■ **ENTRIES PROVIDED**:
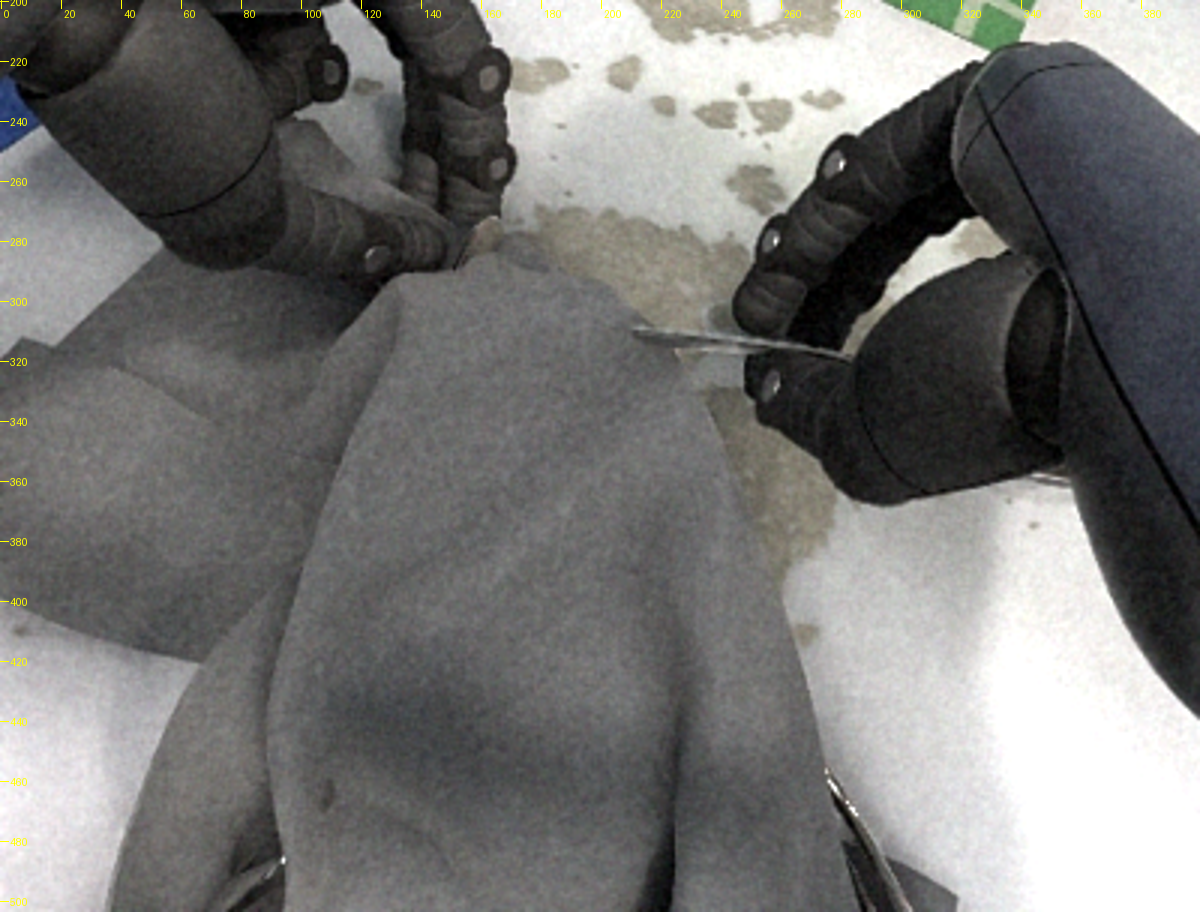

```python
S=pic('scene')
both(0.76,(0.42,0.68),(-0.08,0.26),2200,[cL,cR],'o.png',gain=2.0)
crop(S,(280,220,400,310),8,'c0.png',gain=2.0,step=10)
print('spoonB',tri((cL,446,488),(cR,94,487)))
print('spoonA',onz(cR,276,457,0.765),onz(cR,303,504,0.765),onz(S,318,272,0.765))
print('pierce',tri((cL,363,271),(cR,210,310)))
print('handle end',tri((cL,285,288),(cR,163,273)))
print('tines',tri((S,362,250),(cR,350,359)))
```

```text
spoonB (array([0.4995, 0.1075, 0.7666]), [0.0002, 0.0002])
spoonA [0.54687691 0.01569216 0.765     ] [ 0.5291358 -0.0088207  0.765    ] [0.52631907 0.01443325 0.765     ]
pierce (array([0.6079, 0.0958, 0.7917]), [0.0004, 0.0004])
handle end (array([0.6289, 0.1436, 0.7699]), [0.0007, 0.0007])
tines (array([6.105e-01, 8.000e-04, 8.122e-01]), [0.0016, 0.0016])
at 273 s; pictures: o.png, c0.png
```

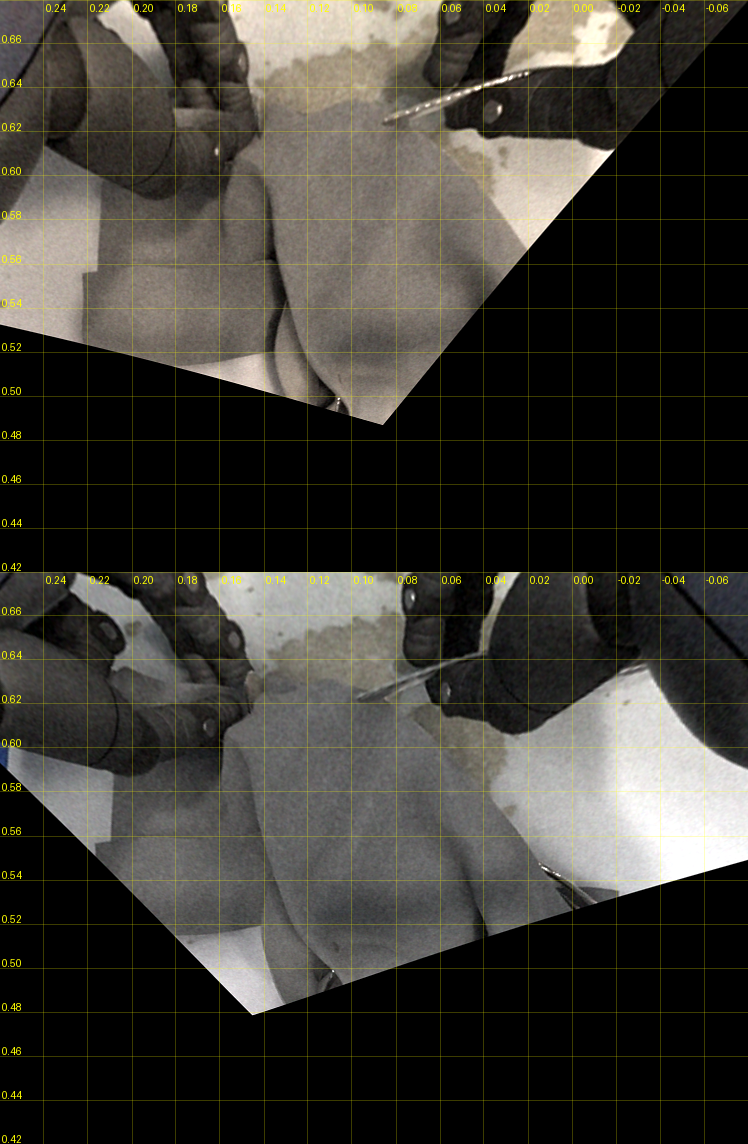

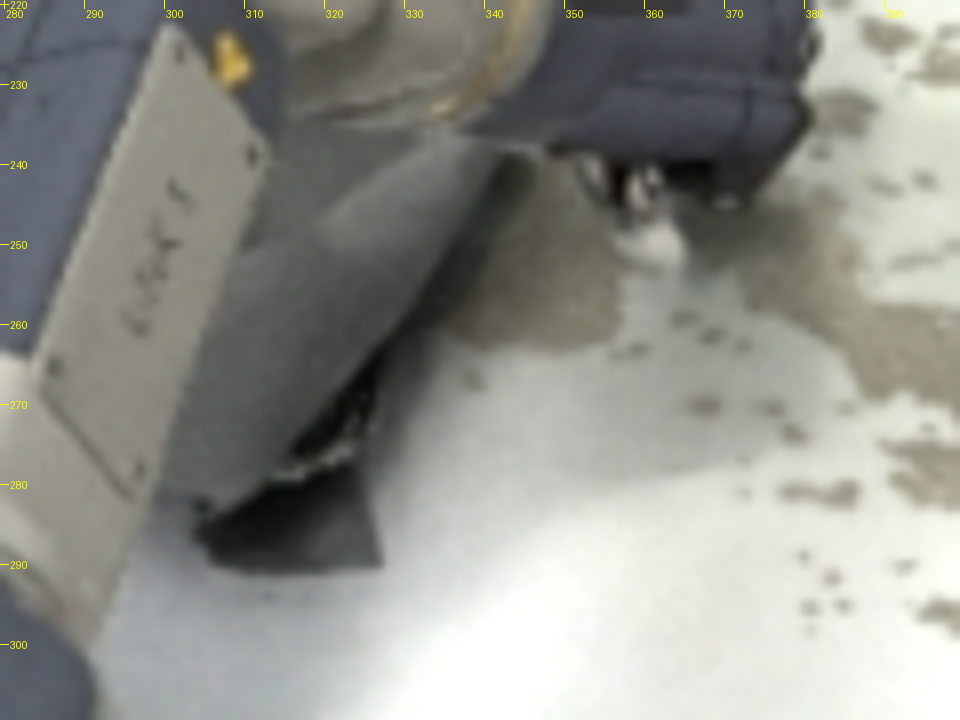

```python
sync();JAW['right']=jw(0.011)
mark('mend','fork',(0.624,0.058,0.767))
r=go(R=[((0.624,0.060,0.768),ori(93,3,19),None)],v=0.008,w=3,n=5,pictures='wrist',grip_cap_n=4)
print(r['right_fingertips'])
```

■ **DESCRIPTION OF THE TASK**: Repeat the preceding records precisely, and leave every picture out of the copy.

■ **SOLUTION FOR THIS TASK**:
```python
S=pic('scene')
both(0.76,(0.42,0.68),(-0.08,0.26),2200,[cL,cR],'o.png',gain=2.0)
crop(S,(280,220,400,310),8,'c0.png',gain=2.0,step=10)
print('spoonB',tri((cL,446,488),(cR,94,487)))
print('spoonA',onz(cR,276,457,0.765),onz(cR,303,504,0.765),onz(S,318,272,0.765))
print('pierce',tri((cL,363,271),(cR,210,310)))
print('handle end',tri((cL,285,288),(cR,163,273)))
print('tines',tri((S,362,250),(cR,350,359)))
```

```text
spoonB (array([0.4995, 0.1075, 0.7666]), [0.0002, 0.0002])
spoonA [0.54687691 0.01569216 0.765     ] [ 0.5291358 -0.0088207  0.765    ] [0.52631907 0.01443325 0.765     ]
pierce (array([0.6079, 0.0958, 0.7917]), [0.0004, 0.0004])
handle end (array([0.6289, 0.1436, 0.7699]), [0.0007, 0.0007])
tines (array([6.105e-01, 8.000e-04, 8.122e-01]), [0.0016, 0.0016])
at 273 s; pictures: o.png, c0.png
```



```python
sync();JAW['right']=jw(0.011)
mark('mend','fork',(0.624,0.058,0.767))
r=go(R=[((0.624,0.060,0.768),ori(93,3,19),None)],v=0.008,w=3,n=5,pictures='wrist',grip_cap_n=4)
print(r['right_fingertips'])
```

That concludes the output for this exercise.